What Jon Cruddas’s speech told us about Labour’s policy review

The head of Labour's policy review hints that a mass programme of housebuilding will be a priority for the party.

By George Eaton

Jon Cruddas’s speech to the Resolution Foundation last night on “earning and belonging” was, in common with all of his addresses, thoughtful, intellectually rich and imbued with a rare sense of history. But anyone hoping for specifics from the head of Labour’s policy review would have left disappointed. Cruddas described the review as being in its “first phase” and promised that over the next 12 months major pieces of work would be completed on “childhood, the Condition of Britain [Cruddas will deliver an IPPR lecture on this subject next Thursday], a British Investment Bank, infrastructure and voctional education”. After the 2013 conference, he added, the review would enter a “second phase” before the policies “distil into a manifesto and pledge cards” after the 2014 conference.

There were, however, several important hints of Labour’s priorities. In one of the most memorable passages, Cruddas lamented that while the government spends £1.2bn on housebuilding, it spends twenty times that amount on “rental payments to landlords”. Not only was this a good example of how Labour is seeking to reframe the debate around welfare policy (Cruddas referred to “rent payments”, rather than housing benefit), it also suggested that one of the party’s key pledges will be a mass programme of housebuilding. 

In another intriguing section of the speech, Cruddas spoke of how Labour was exploring new ways of holding “our public institutions” to account and generating “a sense of ownership and responsibility”. He cited the BBC, the police, Parliament and the City of London. Tessa Jowell’s recent piece for the Telegraph calling for the BBC to be turned into “the country’s biggest mutual, with 26.8 million licence-fee payers as its shareholders”, is a good example of the form this could take in practice. 
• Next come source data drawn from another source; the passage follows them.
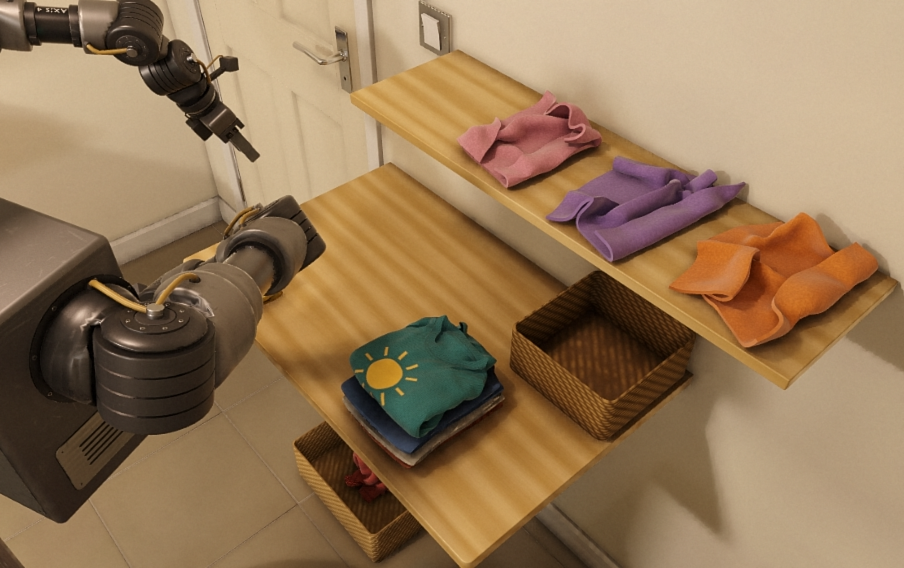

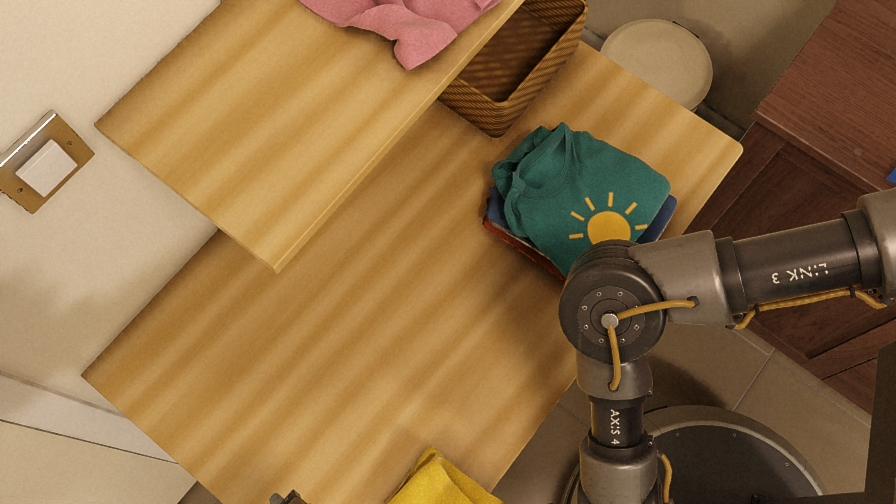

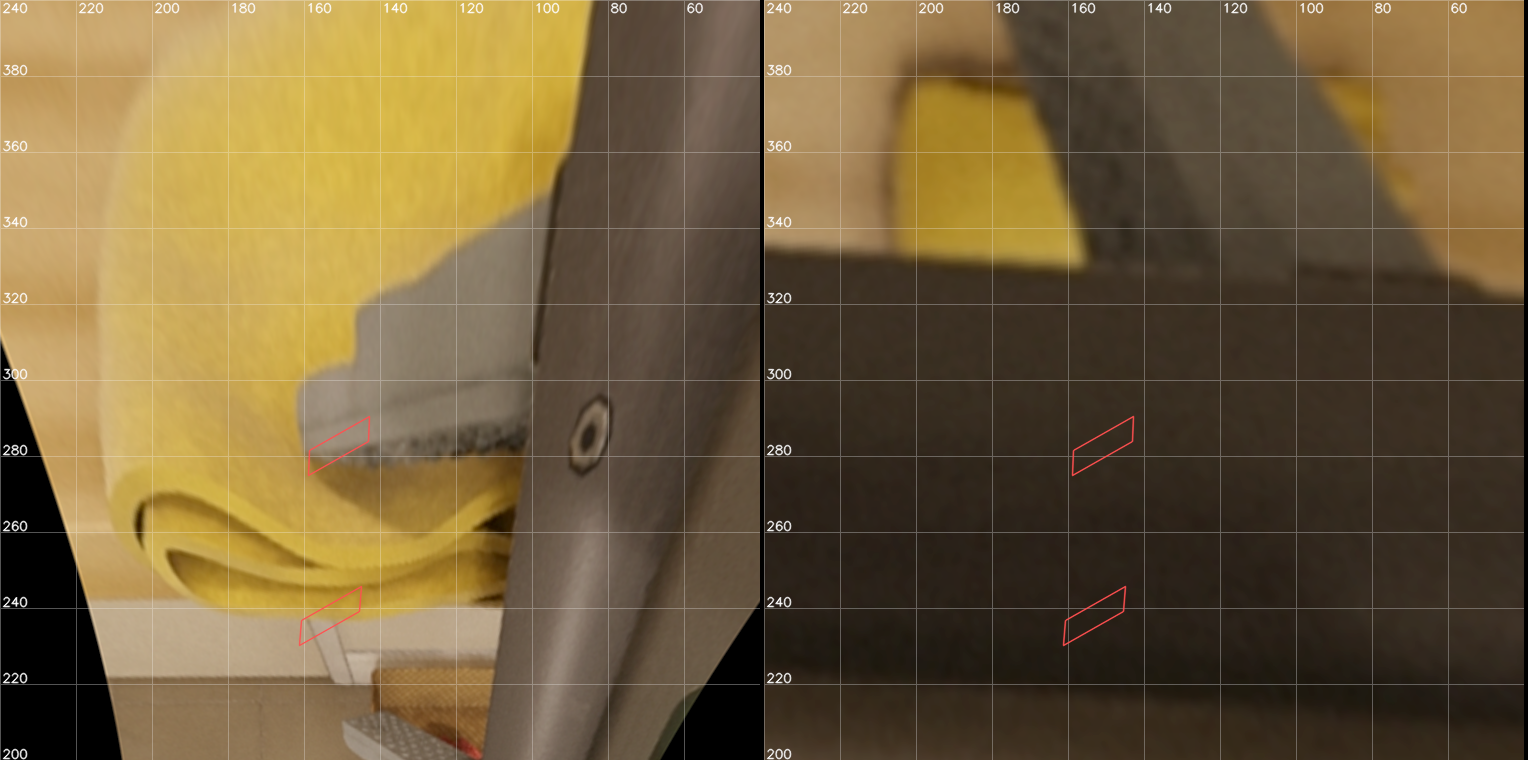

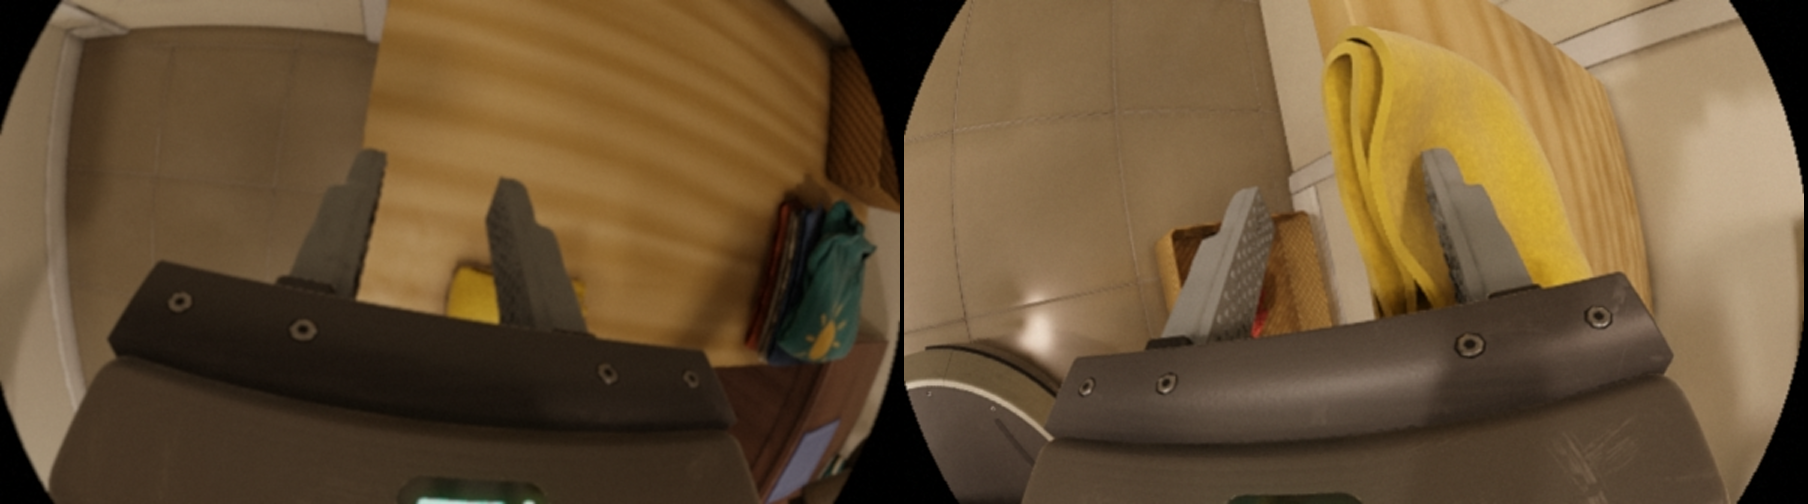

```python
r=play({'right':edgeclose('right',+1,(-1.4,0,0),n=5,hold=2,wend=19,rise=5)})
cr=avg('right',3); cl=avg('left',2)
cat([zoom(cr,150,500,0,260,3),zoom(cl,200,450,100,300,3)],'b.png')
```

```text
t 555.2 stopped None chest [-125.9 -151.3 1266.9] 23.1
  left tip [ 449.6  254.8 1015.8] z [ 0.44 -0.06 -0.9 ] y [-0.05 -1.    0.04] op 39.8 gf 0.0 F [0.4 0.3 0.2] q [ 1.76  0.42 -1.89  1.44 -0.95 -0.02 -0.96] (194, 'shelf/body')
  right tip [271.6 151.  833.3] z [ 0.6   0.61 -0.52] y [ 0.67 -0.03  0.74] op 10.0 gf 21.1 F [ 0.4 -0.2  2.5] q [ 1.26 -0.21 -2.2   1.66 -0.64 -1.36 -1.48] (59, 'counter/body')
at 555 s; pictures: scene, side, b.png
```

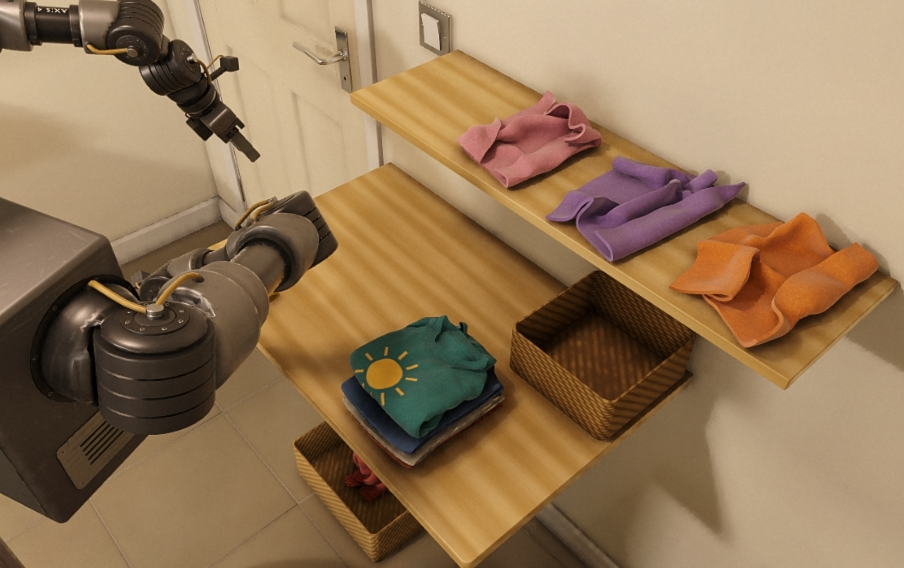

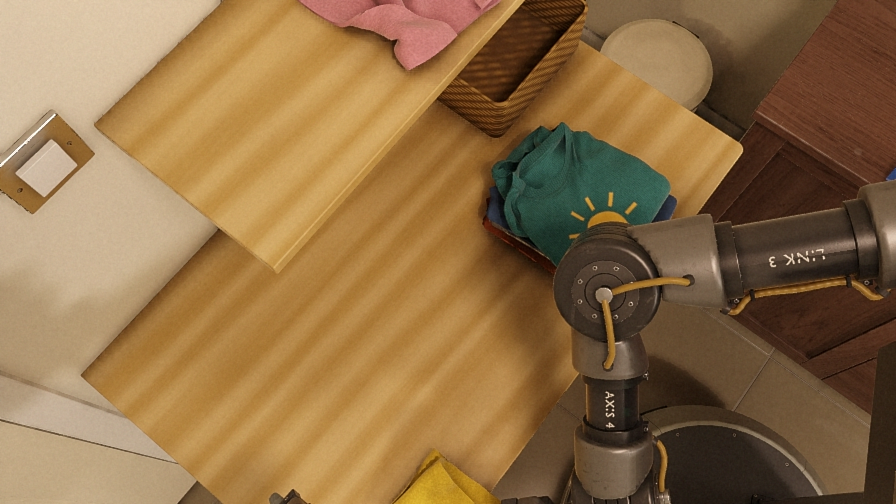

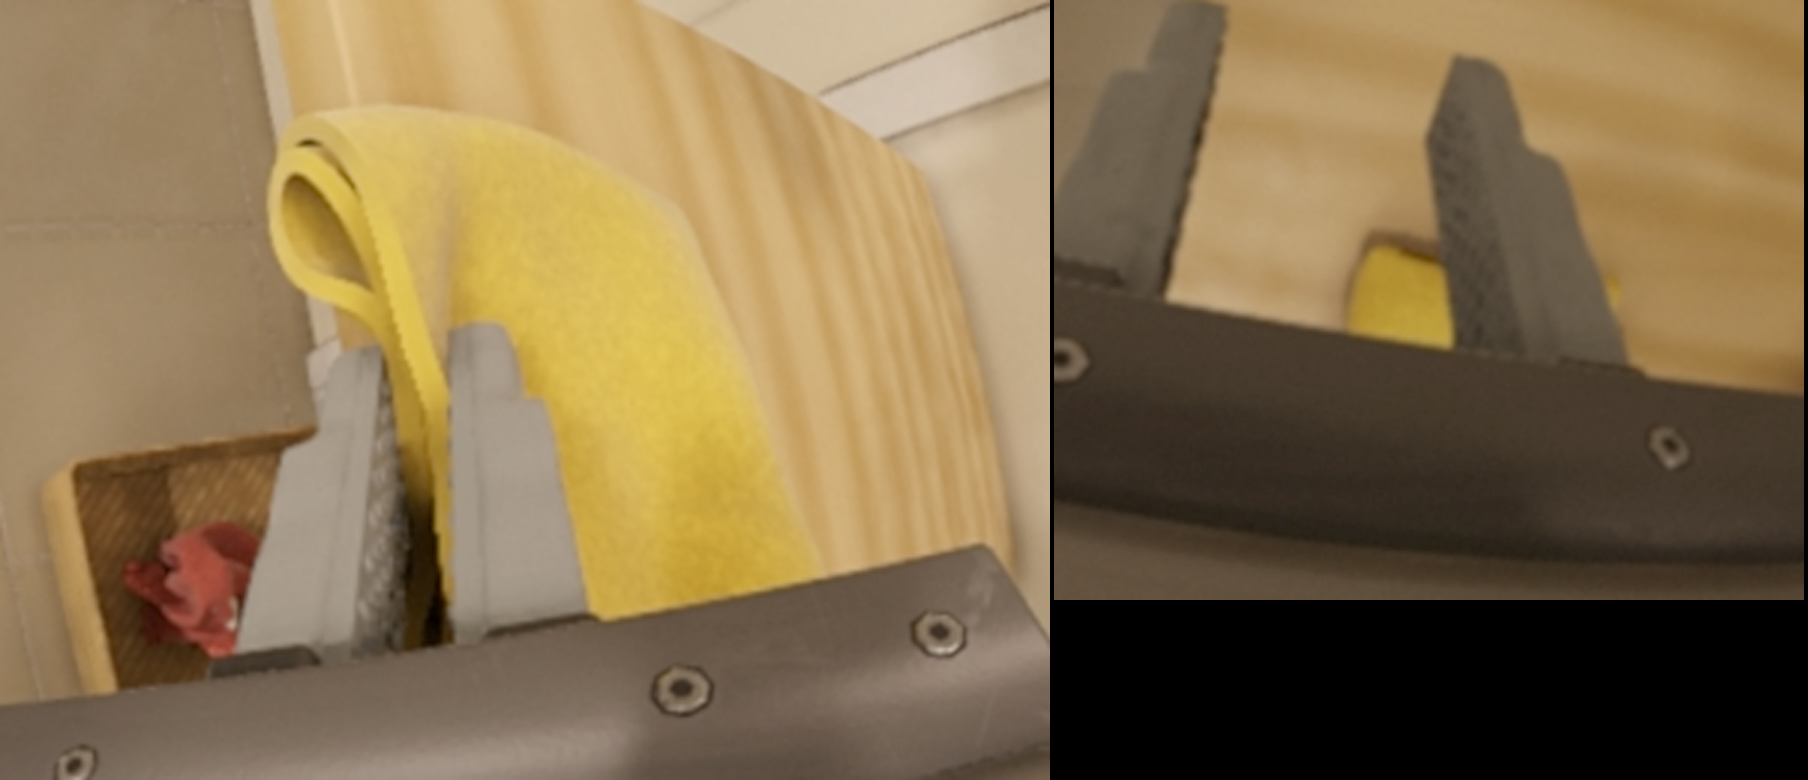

The line that has attracted the most attention is Cruddas’s warning that “simply opposing the cuts without an alternative is no good.” (He added: “It fails to offer reasonable hope. The stakes are high because when hope is not reasonable despair becomes real.”) 

On one level this is a statement of the obvious. But it also points to a significant divide in Labour between those who believe there is nothing wrong with the economy that a bit of Keynesian stimulus won’t fix and those who believe that capitalism needs to be fundamentally remade (Raf has neatly characterised this as a battle between Brown Labour and Blue). Cruddas’s words made it clear that he intends to position Labour on the latter half of this divide.